The new emerging writers didn't really record what actually happened at sites like this, developing stories which feature the síd of Cruachan being attacked by Ailill and Medb while referring to Owenagat as the hell's gate of Ireland. At the end of the first century, a number of raths were built on the site. Some of these later included souterrains with an entrance for one built over Oweynagat using standing Ogham stones from the site that were unique to Connacht, usually only appearing in the south-west of Ireland. The area is peppered with medieval field banks, the best examples being around Reilig na Ri, showing that Cruachan became key grazing land possibly attached initially to the early medieval fort built at neighbouring Tulsk, with another nearby feature – Carnfree mound – being used as the inauguration site of the O'Conor kings of Connacht. There is evidence of small house clusters or sean bhaile between the monuments that could have been lived in well past the Middle Ages; however, the next important development was surveying that began in the mid-eighteenth century, highlighted by Gabriel Beranger's colour drawing of Cruachan mound. This work was continued by the ordnance survey in the 1830s who, with local help, assigned the names to the monuments that are used to this day. Not much physical excavation has been done around Rathcroghan mound, but technologies such as radar and magnetic surveys have revealed features that show great similarities between Rathcroghan, Tara, and Emain Macha. In 1999 the Cruachan Ai visitor centre was completed in Tulsk, showcasing all the latest research updates done on Rathcroghan as well as Carnfree and Tulsk itself.

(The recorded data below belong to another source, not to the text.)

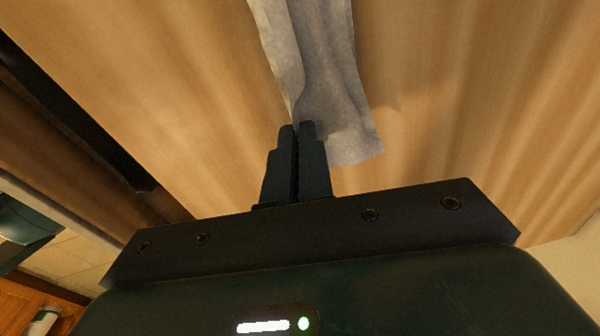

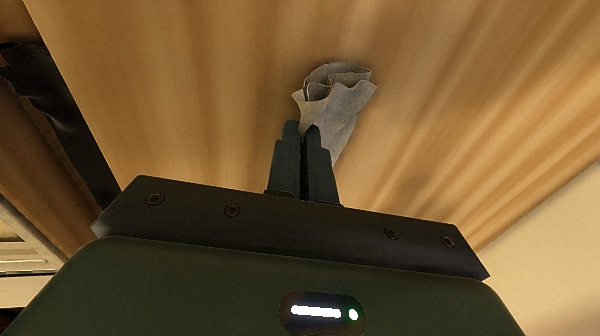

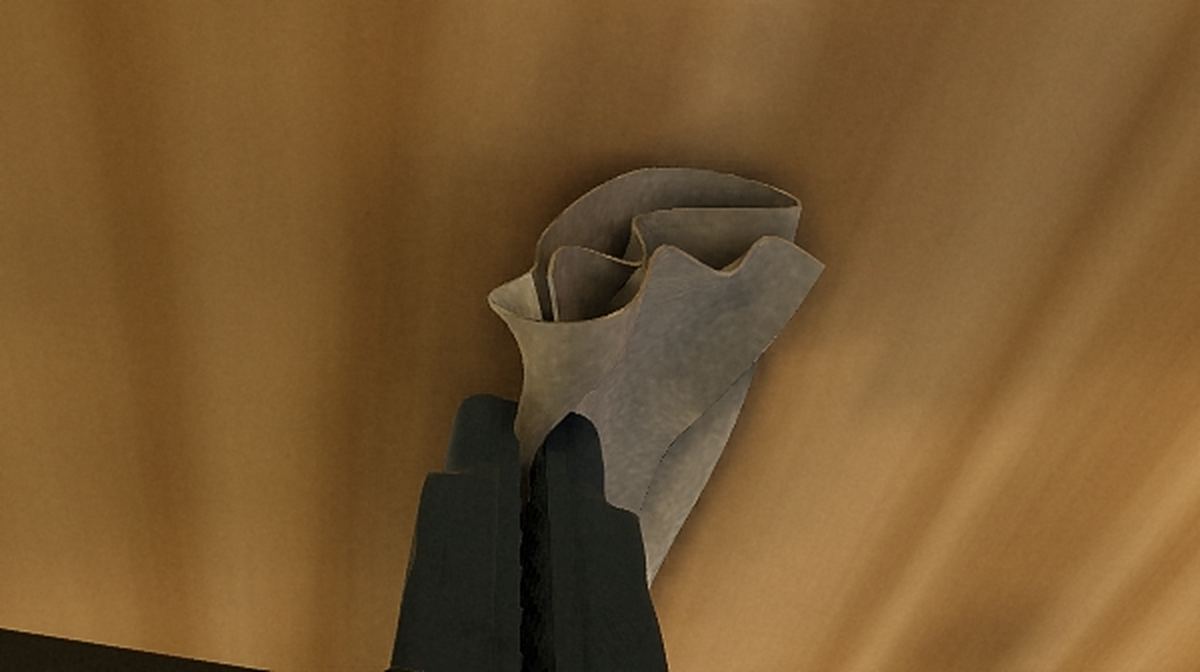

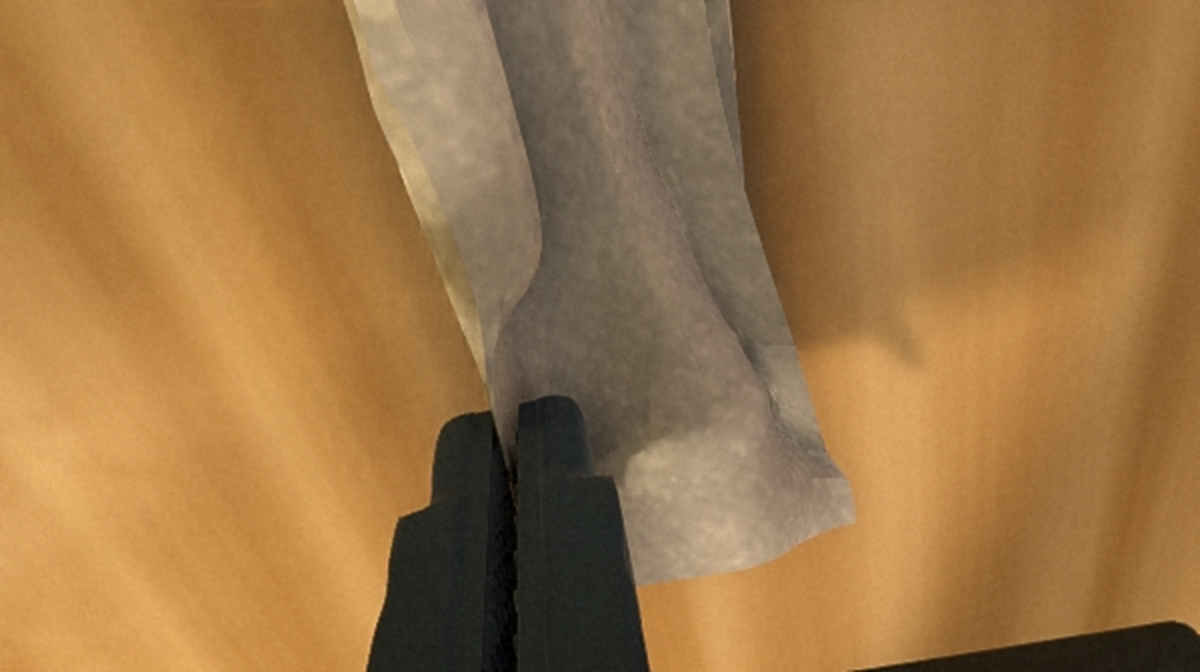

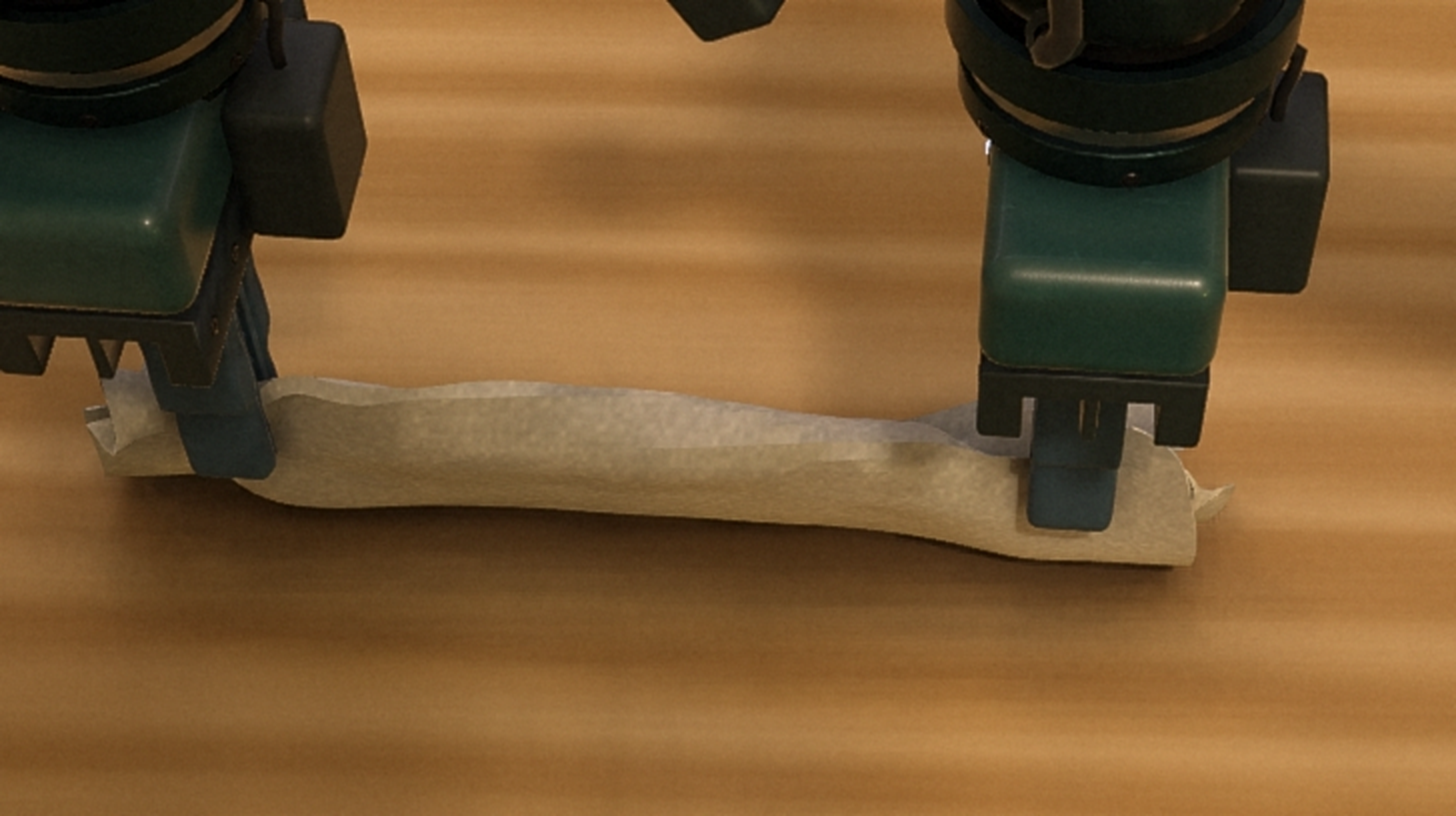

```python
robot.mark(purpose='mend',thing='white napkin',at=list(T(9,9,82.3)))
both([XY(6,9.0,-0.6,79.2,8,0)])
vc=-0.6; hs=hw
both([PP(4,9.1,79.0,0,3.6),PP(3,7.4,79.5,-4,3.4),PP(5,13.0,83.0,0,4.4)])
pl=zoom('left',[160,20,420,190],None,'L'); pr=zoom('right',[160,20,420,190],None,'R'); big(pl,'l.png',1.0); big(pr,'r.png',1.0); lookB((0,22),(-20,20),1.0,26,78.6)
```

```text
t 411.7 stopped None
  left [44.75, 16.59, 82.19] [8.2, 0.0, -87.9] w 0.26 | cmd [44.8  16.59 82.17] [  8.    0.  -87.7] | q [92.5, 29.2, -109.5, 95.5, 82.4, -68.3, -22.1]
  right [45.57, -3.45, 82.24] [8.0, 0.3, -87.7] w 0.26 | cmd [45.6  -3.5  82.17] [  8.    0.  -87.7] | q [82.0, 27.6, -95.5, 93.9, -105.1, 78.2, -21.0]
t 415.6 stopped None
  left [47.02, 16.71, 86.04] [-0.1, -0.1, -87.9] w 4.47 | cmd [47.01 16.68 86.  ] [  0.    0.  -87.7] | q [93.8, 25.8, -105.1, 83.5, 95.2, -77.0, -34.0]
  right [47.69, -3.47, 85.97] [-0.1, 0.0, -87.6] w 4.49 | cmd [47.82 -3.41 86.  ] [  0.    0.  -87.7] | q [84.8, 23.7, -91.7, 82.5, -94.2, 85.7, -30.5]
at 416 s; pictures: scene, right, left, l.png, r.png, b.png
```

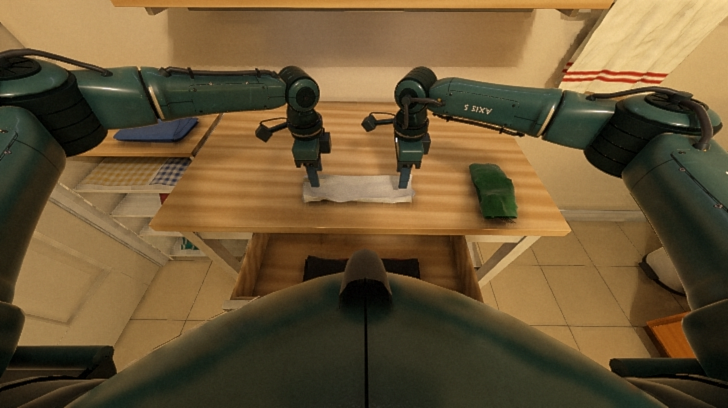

A historical reference to the cave is to be found in the Triads of Ireland, dating from the 14th to the 19th century, where "Úam Chnogba, Úam Slángæ and Dearc Fearna" are listed under the heading, "the three darkest places in Ireland". The last, meaning the 'Cave of the Alders', is generally thought to be the present Dunmore Cave, while the first two translate as the caves of Knowth and the caves of Slaney. is not known which exact system of caves/passage tombs near the river Slaney is being referred to, with the most likely, those at Baltinglass. Other sources translate the listed locations as Rath Croghan, the cave or crypt of Slane and the "Cave of the Ferns".

Information sources for the Rathcroghan complex includes a number of annalistic references, several of which refer to events at the site. While the earliest proto-historical annalistic reference to Rathcroghan occurs in the Annals of the Four Masters and is described as dating to 1681 BC, the promulgation of St. Patrick's law and St. Ciaran's law at Crúachan in 783 AD and 814 AD both refer to the site, and may be the earliest genuinely historical reference to Rathcroghan.